Sen istanbul’ dan başka bir yerde yaşamaktan bahsedince aklıma geldi. Bir zamanlar tıp fakültesini bitirmeme yakın göz uzmanı olmak istediğime karar vermiştim çeşitli sebeplerden. Belki fotoğraf çekmeyi çok sevmemden, ikisi arasında bilmeden bir ilişki kurduğumdan olabilir diyorum şimdi geriye bakınca. Tabi hayallerim İstanbul’da yaşamaktı yeniden. Ama neden hayallerim ille de ‘Beyoğlu Göz’ diyordu hatırlamıyorum. Ama Beyoğlu Göz’dü tek hayalim ve başka bir seçenek olamazdı. Gidip görmemiştim bir kere bile, orada çalışan herhangi biri ile de konuşmamıştım.
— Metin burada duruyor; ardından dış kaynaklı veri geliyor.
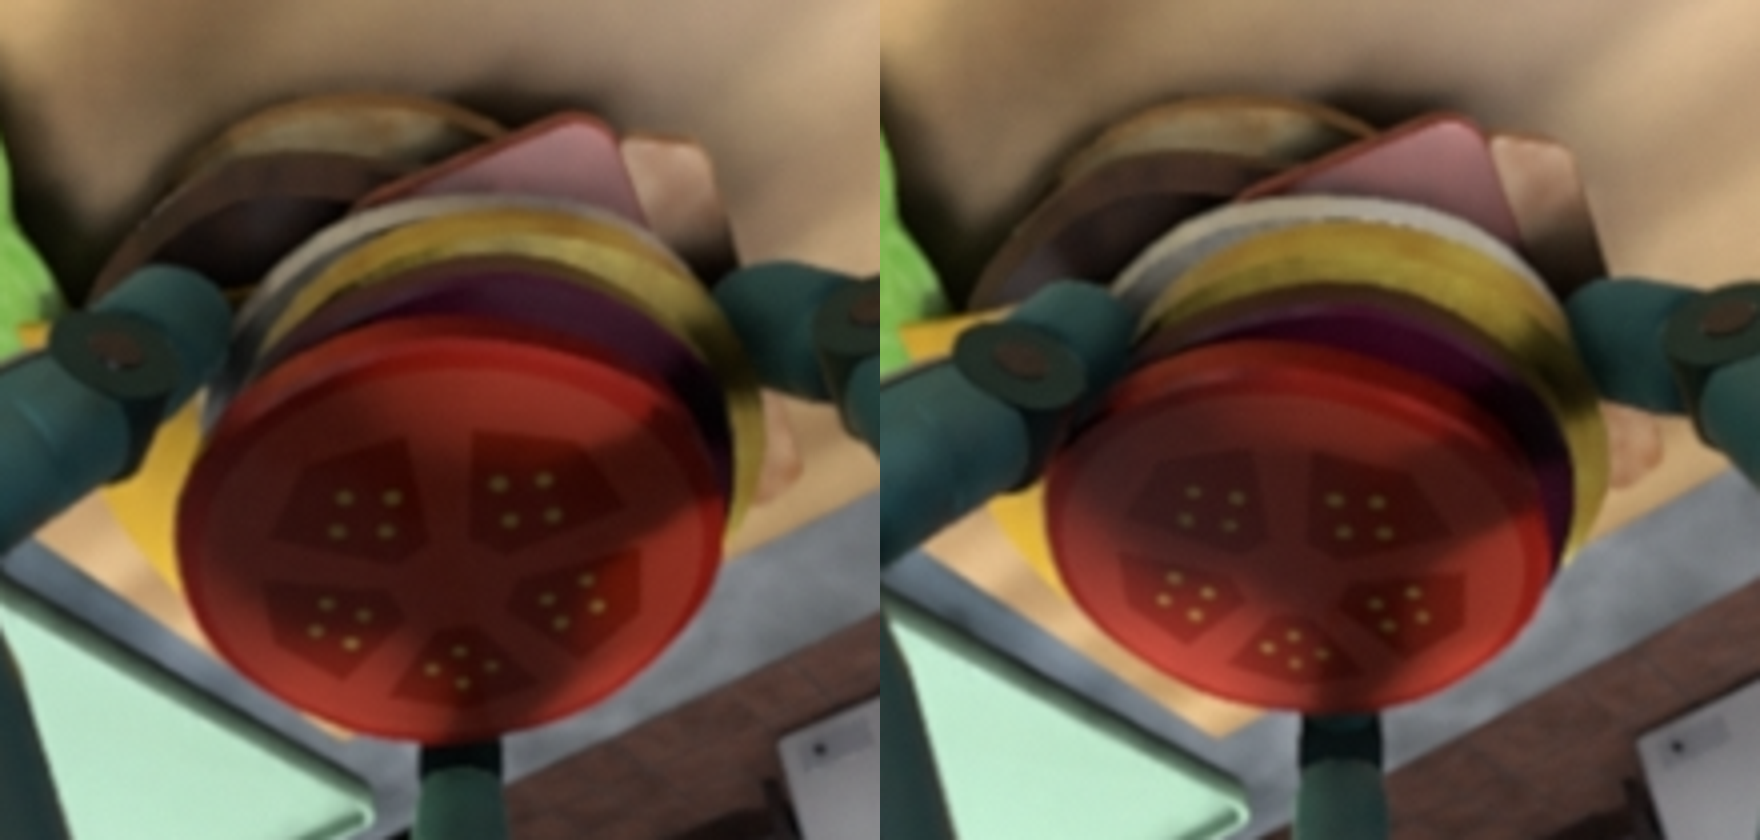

Demişlerdi ki Galata’ da kuleye yakın bir sokak arasında, izbe bir yerde... Eğer gidip görseydim, o an aşık olurmuşum halbuki.
Kazandığımı öğrendiğim gün hatırlarsın çıkıp gittik, daha atanmama vardı, ama o sevinçle görmek istedim ilk kez. Heyecanla aradık durduk, sorduk ‘Beyoğlu Göz Hastanesi nerede?’ diye. Genelde insanlar buraya ‘Kuledibi Göz Hastanesi’ dediği için sorduğumuz insanlar bilmediklerini söylemişlerdi. En sonunda bir tarif alıp, Galata’ nın o dar ve keyifli sokaklarında hastaneyi bulmuştuk. Hatırlıyor musun hayal kırıklığımı? Gerçekten ilk karşılaştığım binanın hastanenin sonradan yapılma çirkin ek binası olması talihsizlikti. Halbuki ilk görüşte aşk yaşamam ikinci ziyaretimde olacakmış. Bu sefer tramvayla Karaköy’e gelmiştik. Kamondo merdivenlerinden ilk kez çıkarken ne kadar hoşumuza gitmişti hatırlıyor musun? 1850'li yıllarda yapılan geç barok çağrışımlı merdivenler bölgenin en önemli banker ailelerinden biri olan Portekiz (veya İspanyol) kökenli Musevi Kamondo ailesinden Abraham Salomon Kamondo adına yaptırılmış. O zamanlar Banker Sokağı da Rue Camondo (Kamondo Sokağı) olarak bilinmekteymiş.
Sonra yokuştan çıkarken ve tam kaybolduğumuzu sanarken sol tarafta gördüm o güzel binayı. Önce binayı gördüm ve ne kadar güzel olduğunu düşündüm, daha sonra kapısında Beyoğlu Göz Hastanesi yazdığını gördüm. İşte o an o kadar mutlu oldum ki, böyle binalara hep hayran olur ve içinde yaşamak nasıl bir duygu diye merak ederdim, ve işte benim önümdeki dört seneyi geçireceğim hastanem burasıydı.
İstanbul’un Galata Kulesi ile görüntülenen siluetinde Beyoğlu Göz’ün ince kulesi de hep Galata Kulesi’ne eşlik eder ve ben izlemeye bayılırım. Kulesinden manzara neredeyse Galata Kulesi’nden görüldüğü kadar güzeldir. Seni bir kere bile çıkaramadım gerçi. Ama ikinci katındaki ön bahçesine bakan balkonuna çıkarmıştım bir kere.
Neredeyse dört sene olacak yakında… Bir yandan mutluyum, bir yandan da bugünleri özleyecekmişim gibi geliyor. Bazı tatsız şeylere rağmen bu binayı hep özleyecekmişim gibi hissediyorum, ne dersin?